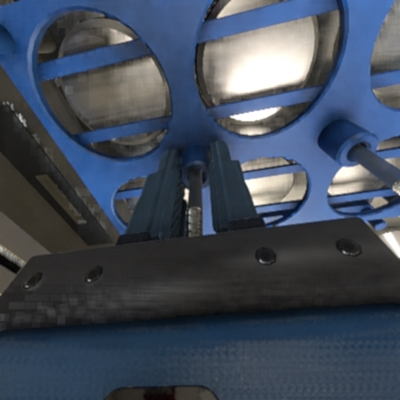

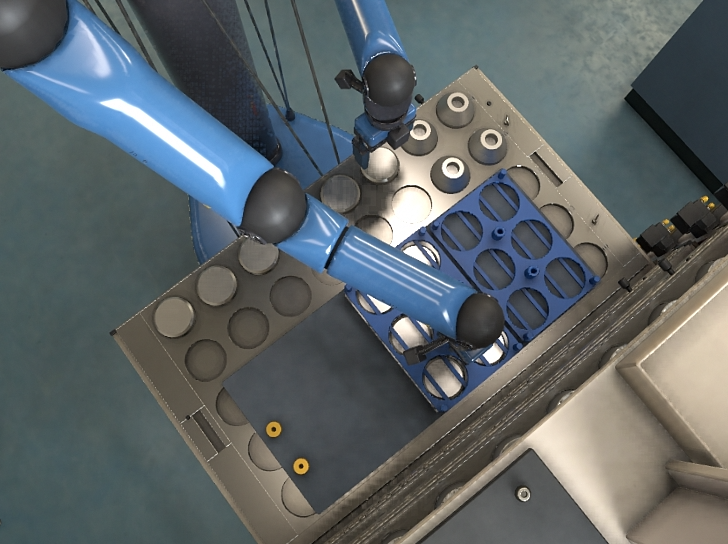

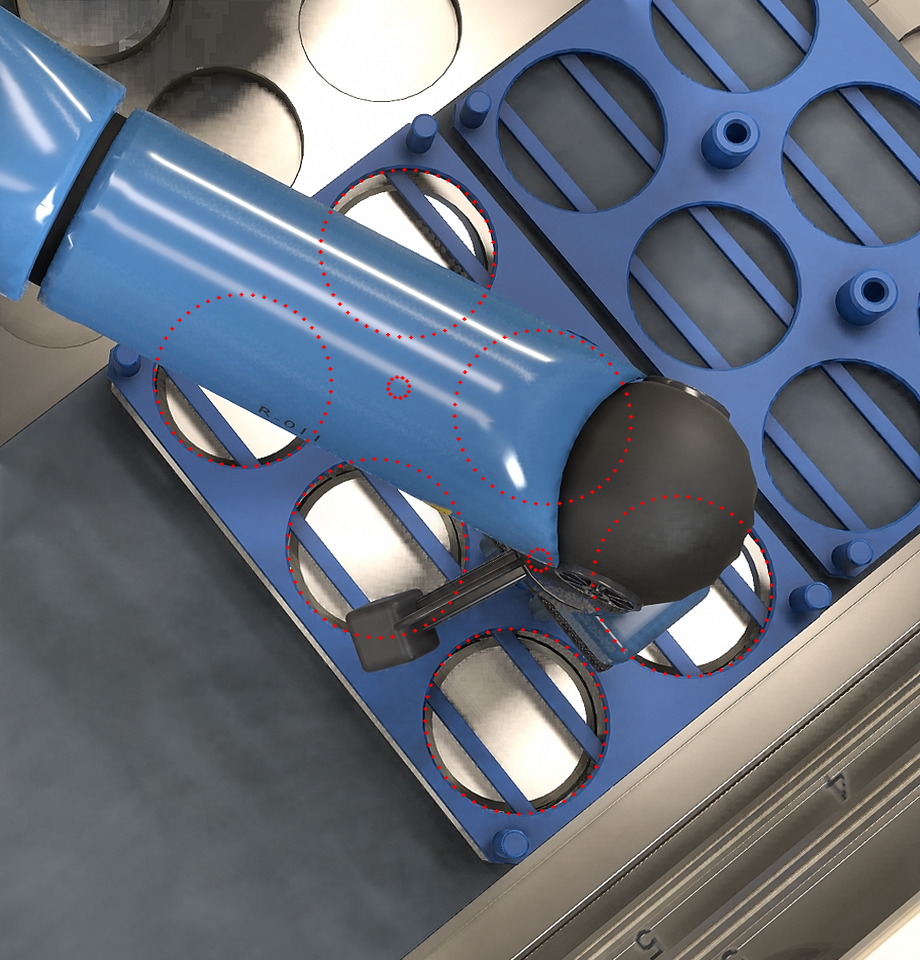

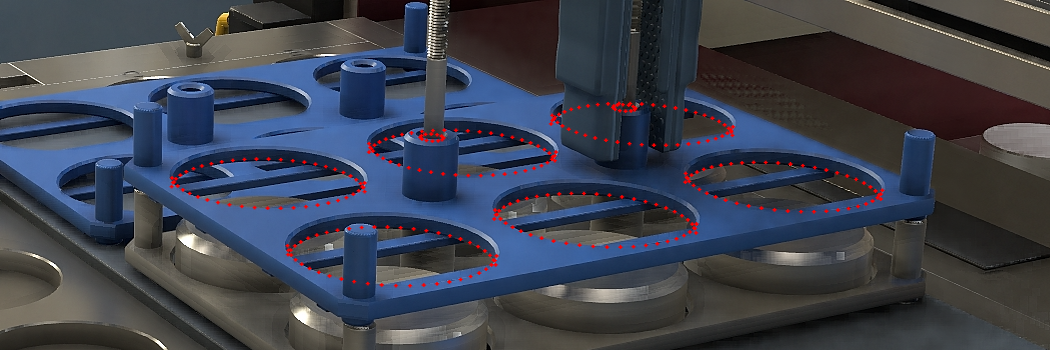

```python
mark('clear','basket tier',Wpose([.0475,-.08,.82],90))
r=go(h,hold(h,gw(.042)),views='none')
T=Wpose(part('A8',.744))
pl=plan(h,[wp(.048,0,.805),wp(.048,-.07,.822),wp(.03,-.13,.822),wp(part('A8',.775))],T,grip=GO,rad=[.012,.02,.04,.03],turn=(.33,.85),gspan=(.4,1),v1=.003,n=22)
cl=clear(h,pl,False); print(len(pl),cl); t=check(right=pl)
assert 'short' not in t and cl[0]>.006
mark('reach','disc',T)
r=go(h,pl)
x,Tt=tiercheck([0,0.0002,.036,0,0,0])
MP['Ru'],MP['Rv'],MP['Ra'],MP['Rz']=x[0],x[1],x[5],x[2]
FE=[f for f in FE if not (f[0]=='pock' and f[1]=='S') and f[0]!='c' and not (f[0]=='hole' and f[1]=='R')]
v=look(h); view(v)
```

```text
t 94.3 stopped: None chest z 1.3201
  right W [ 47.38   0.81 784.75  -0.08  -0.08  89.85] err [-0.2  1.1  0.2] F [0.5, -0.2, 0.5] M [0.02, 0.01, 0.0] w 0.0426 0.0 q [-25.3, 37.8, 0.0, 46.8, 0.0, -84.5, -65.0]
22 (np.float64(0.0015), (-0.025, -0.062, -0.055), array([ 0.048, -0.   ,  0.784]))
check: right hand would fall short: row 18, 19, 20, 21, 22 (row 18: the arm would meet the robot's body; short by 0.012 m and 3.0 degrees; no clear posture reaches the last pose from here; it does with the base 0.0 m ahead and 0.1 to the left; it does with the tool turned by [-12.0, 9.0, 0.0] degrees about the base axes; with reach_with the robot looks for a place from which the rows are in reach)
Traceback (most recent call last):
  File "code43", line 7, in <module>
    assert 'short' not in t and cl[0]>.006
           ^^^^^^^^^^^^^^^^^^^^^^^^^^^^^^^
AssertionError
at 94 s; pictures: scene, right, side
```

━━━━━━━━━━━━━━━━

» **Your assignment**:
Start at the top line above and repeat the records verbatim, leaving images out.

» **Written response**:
```python
mark('clear','basket tier',Wpose([.0475,-.08,.82],90))
r=go(h,hold(h,gw(.042)),views='none')
T=Wpose(part('A8',.744))
pl=plan(h,[wp(.048,0,.805),wp(.048,-.07,.822),wp(.03,-.13,.822),wp(part('A8',.775))],T,grip=GO,rad=[.012,.02,.04,.03],turn=(.33,.85),gspan=(.4,1),v1=.003,n=22)
cl=clear(h,pl,False); print(len(pl),cl); t=check(right=pl)
assert 'short' not in t and cl[0]>.006
mark('reach','disc',T)
r=go(h,pl)
x,Tt=tiercheck([0,0.0002,.036,0,0,0])
MP['Ru'],MP['Rv'],MP['Ra'],MP['Rz']=x[0],x[1],x[5],x[2]
FE=[f for f in FE if not (f[0]=='pock' and f[1]=='S') and f[0]!='c' and not (f[0]=='hole' and f[1]=='R')]
v=look(h); view(v)
```

```text
t 94.3 stopped: None chest z 1.3201
  right W [ 47.38   0.81 784.75  -0.08  -0.08  89.85] err [-0.2  1.1  0.2] F [0.5, -0.2, 0.5] M [0.02, 0.01, 0.0] w 0.0426 0.0 q [-25.3, 37.8, 0.0, 46.8, 0.0, -84.5, -65.0]
22 (np.float64(0.0015), (-0.025, -0.062, -0.055), array([ 0.048, -0.   ,  0.784]))
check: right hand would fall short: row 18, 19, 20, 21, 22 (row 18: the arm would meet the robot's body; short by 0.012 m and 3.0 degrees; no clear posture reaches the last pose from here; it does with the base 0.0 m ahead and 0.1 to the left; it does with the tool turned by [-12.0, 9.0, 0.0] degrees about the base axes; with reach_with the robot looks for a place from which the rows are in reach)
Traceback (most recent call last):
  File "code43", line 7, in <module>
    assert 'short' not in t and cl[0]>.006
           ^^^^^^^^^^^^^^^^^^^^^^^^^^^^^^^
AssertionError
at 94 s; pictures: scene, right, side
```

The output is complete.